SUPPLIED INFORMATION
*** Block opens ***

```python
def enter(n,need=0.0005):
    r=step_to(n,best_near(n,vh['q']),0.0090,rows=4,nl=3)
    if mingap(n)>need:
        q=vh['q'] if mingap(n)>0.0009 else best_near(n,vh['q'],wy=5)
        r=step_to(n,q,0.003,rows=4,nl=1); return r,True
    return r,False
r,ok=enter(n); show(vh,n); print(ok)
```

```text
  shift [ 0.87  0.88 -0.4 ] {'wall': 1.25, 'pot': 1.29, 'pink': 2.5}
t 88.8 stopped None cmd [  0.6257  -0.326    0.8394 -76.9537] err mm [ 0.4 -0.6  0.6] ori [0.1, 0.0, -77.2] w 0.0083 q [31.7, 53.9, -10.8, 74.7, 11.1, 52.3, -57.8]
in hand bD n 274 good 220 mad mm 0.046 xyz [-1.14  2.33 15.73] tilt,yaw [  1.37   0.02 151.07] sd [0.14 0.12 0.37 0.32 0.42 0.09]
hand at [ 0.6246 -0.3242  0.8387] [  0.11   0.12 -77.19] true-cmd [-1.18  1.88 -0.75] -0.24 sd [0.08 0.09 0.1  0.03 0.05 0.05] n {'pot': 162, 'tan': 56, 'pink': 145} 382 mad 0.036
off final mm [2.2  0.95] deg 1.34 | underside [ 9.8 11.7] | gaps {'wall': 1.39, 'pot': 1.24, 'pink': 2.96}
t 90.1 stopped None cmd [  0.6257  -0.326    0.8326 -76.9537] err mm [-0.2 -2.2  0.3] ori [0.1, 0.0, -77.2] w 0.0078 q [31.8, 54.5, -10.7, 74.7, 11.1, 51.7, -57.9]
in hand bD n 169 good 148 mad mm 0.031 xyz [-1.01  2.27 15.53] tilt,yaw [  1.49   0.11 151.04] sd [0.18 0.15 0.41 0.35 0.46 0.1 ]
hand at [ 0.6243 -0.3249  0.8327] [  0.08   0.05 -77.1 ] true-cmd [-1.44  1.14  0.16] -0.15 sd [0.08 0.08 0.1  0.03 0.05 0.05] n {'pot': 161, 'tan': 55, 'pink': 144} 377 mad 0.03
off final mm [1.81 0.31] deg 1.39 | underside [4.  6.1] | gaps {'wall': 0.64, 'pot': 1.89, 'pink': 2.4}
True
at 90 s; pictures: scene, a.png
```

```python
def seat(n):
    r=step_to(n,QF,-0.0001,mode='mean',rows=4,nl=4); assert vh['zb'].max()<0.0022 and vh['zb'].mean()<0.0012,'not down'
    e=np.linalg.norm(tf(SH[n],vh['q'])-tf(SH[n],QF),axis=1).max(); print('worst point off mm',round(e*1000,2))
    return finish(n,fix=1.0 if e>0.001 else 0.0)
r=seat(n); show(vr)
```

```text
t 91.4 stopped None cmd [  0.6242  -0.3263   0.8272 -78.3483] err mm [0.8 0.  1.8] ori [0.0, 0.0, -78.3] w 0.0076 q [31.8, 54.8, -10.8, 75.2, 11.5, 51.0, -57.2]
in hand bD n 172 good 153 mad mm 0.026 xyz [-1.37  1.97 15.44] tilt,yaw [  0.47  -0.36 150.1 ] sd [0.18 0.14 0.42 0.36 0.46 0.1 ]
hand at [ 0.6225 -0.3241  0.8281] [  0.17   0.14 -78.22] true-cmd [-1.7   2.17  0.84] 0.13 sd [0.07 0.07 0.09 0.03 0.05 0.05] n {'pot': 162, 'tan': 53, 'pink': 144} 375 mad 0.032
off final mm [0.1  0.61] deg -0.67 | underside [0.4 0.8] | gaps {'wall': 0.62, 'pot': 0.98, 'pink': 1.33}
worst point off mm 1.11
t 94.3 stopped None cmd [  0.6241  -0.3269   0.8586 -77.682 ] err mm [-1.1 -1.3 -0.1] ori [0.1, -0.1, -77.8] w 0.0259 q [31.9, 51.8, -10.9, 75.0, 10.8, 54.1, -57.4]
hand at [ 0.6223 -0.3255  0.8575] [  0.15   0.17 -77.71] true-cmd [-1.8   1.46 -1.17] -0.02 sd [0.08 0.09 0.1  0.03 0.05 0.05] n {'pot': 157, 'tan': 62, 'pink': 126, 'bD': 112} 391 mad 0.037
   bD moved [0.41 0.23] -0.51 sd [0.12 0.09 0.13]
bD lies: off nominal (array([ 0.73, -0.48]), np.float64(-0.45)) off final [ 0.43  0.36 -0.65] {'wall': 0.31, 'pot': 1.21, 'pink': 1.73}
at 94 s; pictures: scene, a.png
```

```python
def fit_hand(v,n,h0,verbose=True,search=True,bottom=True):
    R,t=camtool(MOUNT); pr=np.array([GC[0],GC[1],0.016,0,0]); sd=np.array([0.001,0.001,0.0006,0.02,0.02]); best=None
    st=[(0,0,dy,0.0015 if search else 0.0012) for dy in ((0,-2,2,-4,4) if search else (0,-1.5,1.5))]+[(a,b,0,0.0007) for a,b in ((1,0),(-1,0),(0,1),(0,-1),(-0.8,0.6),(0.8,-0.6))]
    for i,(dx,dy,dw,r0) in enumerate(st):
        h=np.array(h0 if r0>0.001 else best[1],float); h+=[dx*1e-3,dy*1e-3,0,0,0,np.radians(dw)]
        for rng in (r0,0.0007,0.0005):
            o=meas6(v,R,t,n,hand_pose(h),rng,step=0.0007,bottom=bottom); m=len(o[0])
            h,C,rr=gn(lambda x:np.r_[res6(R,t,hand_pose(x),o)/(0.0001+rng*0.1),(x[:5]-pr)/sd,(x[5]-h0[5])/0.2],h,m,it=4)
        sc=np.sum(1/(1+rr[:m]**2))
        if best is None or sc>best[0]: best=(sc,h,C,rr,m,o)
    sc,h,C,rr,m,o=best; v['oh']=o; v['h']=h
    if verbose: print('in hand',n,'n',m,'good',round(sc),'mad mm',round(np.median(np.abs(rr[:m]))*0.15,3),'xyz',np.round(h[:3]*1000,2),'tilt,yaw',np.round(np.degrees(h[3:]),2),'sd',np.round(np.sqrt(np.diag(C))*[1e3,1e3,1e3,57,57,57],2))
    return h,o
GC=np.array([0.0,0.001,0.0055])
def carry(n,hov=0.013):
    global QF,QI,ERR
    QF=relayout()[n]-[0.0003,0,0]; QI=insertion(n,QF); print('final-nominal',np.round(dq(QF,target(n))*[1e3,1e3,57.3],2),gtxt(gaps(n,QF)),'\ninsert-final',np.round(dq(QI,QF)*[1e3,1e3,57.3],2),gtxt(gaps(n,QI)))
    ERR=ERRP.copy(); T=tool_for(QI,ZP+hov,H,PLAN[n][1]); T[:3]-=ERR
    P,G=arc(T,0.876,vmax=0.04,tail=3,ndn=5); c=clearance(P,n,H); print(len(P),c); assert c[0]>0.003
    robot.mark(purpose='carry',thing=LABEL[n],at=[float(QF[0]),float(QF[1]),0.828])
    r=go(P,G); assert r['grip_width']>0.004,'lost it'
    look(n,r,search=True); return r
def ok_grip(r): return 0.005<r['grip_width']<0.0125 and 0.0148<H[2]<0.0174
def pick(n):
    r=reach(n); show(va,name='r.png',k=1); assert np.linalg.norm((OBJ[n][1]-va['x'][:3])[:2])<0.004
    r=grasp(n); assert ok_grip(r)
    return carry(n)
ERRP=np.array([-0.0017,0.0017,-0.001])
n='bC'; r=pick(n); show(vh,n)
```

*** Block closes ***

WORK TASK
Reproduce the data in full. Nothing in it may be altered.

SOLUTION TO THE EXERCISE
```python
def enter(n,need=0.0005):
    r=step_to(n,best_near(n,vh['q']),0.0090,rows=4,nl=3)
    if mingap(n)>need:
        q=vh['q'] if mingap(n)>0.0009 else best_near(n,vh['q'],wy=5)
        r=step_to(n,q,0.003,rows=4,nl=1); return r,True
    return r,False
r,ok=enter(n); show(vh,n); print(ok)
```

```text
  shift [ 0.87  0.88 -0.4 ] {'wall': 1.25, 'pot': 1.29, 'pink': 2.5}
t 88.8 stopped None cmd [  0.6257  -0.326    0.8394 -76.9537] err mm [ 0.4 -0.6  0.6] ori [0.1, 0.0, -77.2] w 0.0083 q [31.7, 53.9, -10.8, 74.7, 11.1, 52.3, -57.8]
in hand bD n 274 good 220 mad mm 0.046 xyz [-1.14  2.33 15.73] tilt,yaw [  1.37   0.02 151.07] sd [0.14 0.12 0.37 0.32 0.42 0.09]
hand at [ 0.6246 -0.3242  0.8387] [  0.11   0.12 -77.19] true-cmd [-1.18  1.88 -0.75] -0.24 sd [0.08 0.09 0.1  0.03 0.05 0.05] n {'pot': 162, 'tan': 56, 'pink': 145} 382 mad 0.036
off final mm [2.2  0.95] deg 1.34 | underside [ 9.8 11.7] | gaps {'wall': 1.39, 'pot': 1.24, 'pink': 2.96}
t 90.1 stopped None cmd [  0.6257  -0.326    0.8326 -76.9537] err mm [-0.2 -2.2  0.3] ori [0.1, 0.0, -77.2] w 0.0078 q [31.8, 54.5, -10.7, 74.7, 11.1, 51.7, -57.9]
in hand bD n 169 good 148 mad mm 0.031 xyz [-1.01  2.27 15.53] tilt,yaw [  1.49   0.11 151.04] sd [0.18 0.15 0.41 0.35 0.46 0.1 ]
hand at [ 0.6243 -0.3249  0.8327] [  0.08   0.05 -77.1 ] true-cmd [-1.44  1.14  0.16] -0.15 sd [0.08 0.08 0.1  0.03 0.05 0.05] n {'pot': 161, 'tan': 55, 'pink': 144} 377 mad 0.03
off final mm [1.81 0.31] deg 1.39 | underside [4.  6.1] | gaps {'wall': 0.64, 'pot': 1.89, 'pink': 2.4}
True
at 90 s; pictures: scene, a.png
```

```python
def seat(n):
    r=step_to(n,QF,-0.0001,mode='mean',rows=4,nl=4); assert vh['zb'].max()<0.0022 and vh['zb'].mean()<0.0012,'not down'
    e=np.linalg.norm(tf(SH[n],vh['q'])-tf(SH[n],QF),axis=1).max(); print('worst point off mm',round(e*1000,2))
    return finish(n,fix=1.0 if e>0.001 else 0.0)
r=seat(n); show(vr)
```

```text
t 91.4 stopped None cmd [  0.6242  -0.3263   0.8272 -78.3483] err mm [0.8 0.  1.8] ori [0.0, 0.0, -78.3] w 0.0076 q [31.8, 54.8, -10.8, 75.2, 11.5, 51.0, -57.2]
in hand bD n 172 good 153 mad mm 0.026 xyz [-1.37  1.97 15.44] tilt,yaw [  0.47  -0.36 150.1 ] sd [0.18 0.14 0.42 0.36 0.46 0.1 ]
hand at [ 0.6225 -0.3241  0.8281] [  0.17   0.14 -78.22] true-cmd [-1.7   2.17  0.84] 0.13 sd [0.07 0.07 0.09 0.03 0.05 0.05] n {'pot': 162, 'tan': 53, 'pink': 144} 375 mad 0.032
off final mm [0.1  0.61] deg -0.67 | underside [0.4 0.8] | gaps {'wall': 0.62, 'pot': 0.98, 'pink': 1.33}
worst point off mm 1.11
t 94.3 stopped None cmd [  0.6241  -0.3269   0.8586 -77.682 ] err mm [-1.1 -1.3 -0.1] ori [0.1, -0.1, -77.8] w 0.0259 q [31.9, 51.8, -10.9, 75.0, 10.8, 54.1, -57.4]
hand at [ 0.6223 -0.3255  0.8575] [  0.15   0.17 -77.71] true-cmd [-1.8   1.46 -1.17] -0.02 sd [0.08 0.09 0.1  0.03 0.05 0.05] n {'pot': 157, 'tan': 62, 'pink': 126, 'bD': 112} 391 mad 0.037
   bD moved [0.41 0.23] -0.51 sd [0.12 0.09 0.13]
bD lies: off nominal (array([ 0.73, -0.48]), np.float64(-0.45)) off final [ 0.43  0.36 -0.65] {'wall': 0.31, 'pot': 1.21, 'pink': 1.73}
at 94 s; pictures: scene, a.png
```

```python
def fit_hand(v,n,h0,verbose=True,search=True,bottom=True):
    R,t=camtool(MOUNT); pr=np.array([GC[0],GC[1],0.016,0,0]); sd=np.array([0.001,0.001,0.0006,0.02,0.02]); best=None
    st=[(0,0,dy,0.0015 if search else 0.0012) for dy in ((0,-2,2,-4,4) if search else (0,-1.5,1.5))]+[(a,b,0,0.0007) for a,b in ((1,0),(-1,0),(0,1),(0,-1),(-0.8,0.6),(0.8,-0.6))]
    for i,(dx,dy,dw,r0) in enumerate(st):
        h=np.array(h0 if r0>0.001 else best[1],float); h+=[dx*1e-3,dy*1e-3,0,0,0,np.radians(dw)]
        for rng in (r0,0.0007,0.0005):
            o=meas6(v,R,t,n,hand_pose(h),rng,step=0.0007,bottom=bottom); m=len(o[0])
            h,C,rr=gn(lambda x:np.r_[res6(R,t,hand_pose(x),o)/(0.0001+rng*0.1),(x[:5]-pr)/sd,(x[5]-h0[5])/0.2],h,m,it=4)
        sc=np.sum(1/(1+rr[:m]**2))
        if best is None or sc>best[0]: best=(sc,h,C,rr,m,o)
    sc,h,C,rr,m,o=best; v['oh']=o; v['h']=h
    if verbose: print('in hand',n,'n',m,'good',round(sc),'mad mm',round(np.median(np.abs(rr[:m]))*0.15,3),'xyz',np.round(h[:3]*1000,2),'tilt,yaw',np.round(np.degrees(h[3:]),2),'sd',np.round(np.sqrt(np.diag(C))*[1e3,1e3,1e3,57,57,57],2))
    return h,o
GC=np.array([0.0,0.001,0.0055])
def carry(n,hov=0.013):
    global QF,QI,ERR
    QF=relayout()[n]-[0.0003,0,0]; QI=insertion(n,QF); print('final-nominal',np.round(dq(QF,target(n))*[1e3,1e3,57.3],2),gtxt(gaps(n,QF)),'\ninsert-final',np.round(dq(QI,QF)*[1e3,1e3,57.3],2),gtxt(gaps(n,QI)))
    ERR=ERRP.copy(); T=tool_for(QI,ZP+hov,H,PLAN[n][1]); T[:3]-=ERR
    P,G=arc(T,0.876,vmax=0.04,tail=3,ndn=5); c=clearance(P,n,H); print(len(P),c); assert c[0]>0.003
    robot.mark(purpose='carry',thing=LABEL[n],at=[float(QF[0]),float(QF[1]),0.828])
    r=go(P,G); assert r['grip_width']>0.004,'lost it'
    look(n,r,search=True); return r
def ok_grip(r): return 0.005<r['grip_width']<0.0125 and 0.0148<H[2]<0.0174
def pick(n):
    r=reach(n); show(va,name='r.png',k=1); assert np.linalg.norm((OBJ[n][1]-va['x'][:3])[:2])<0.004
    r=grasp(n); assert ok_grip(r)
    return carry(n)
ERRP=np.array([-0.0017,0.0017,-0.001])
n='bC'; r=pick(n); show(vh,n)
```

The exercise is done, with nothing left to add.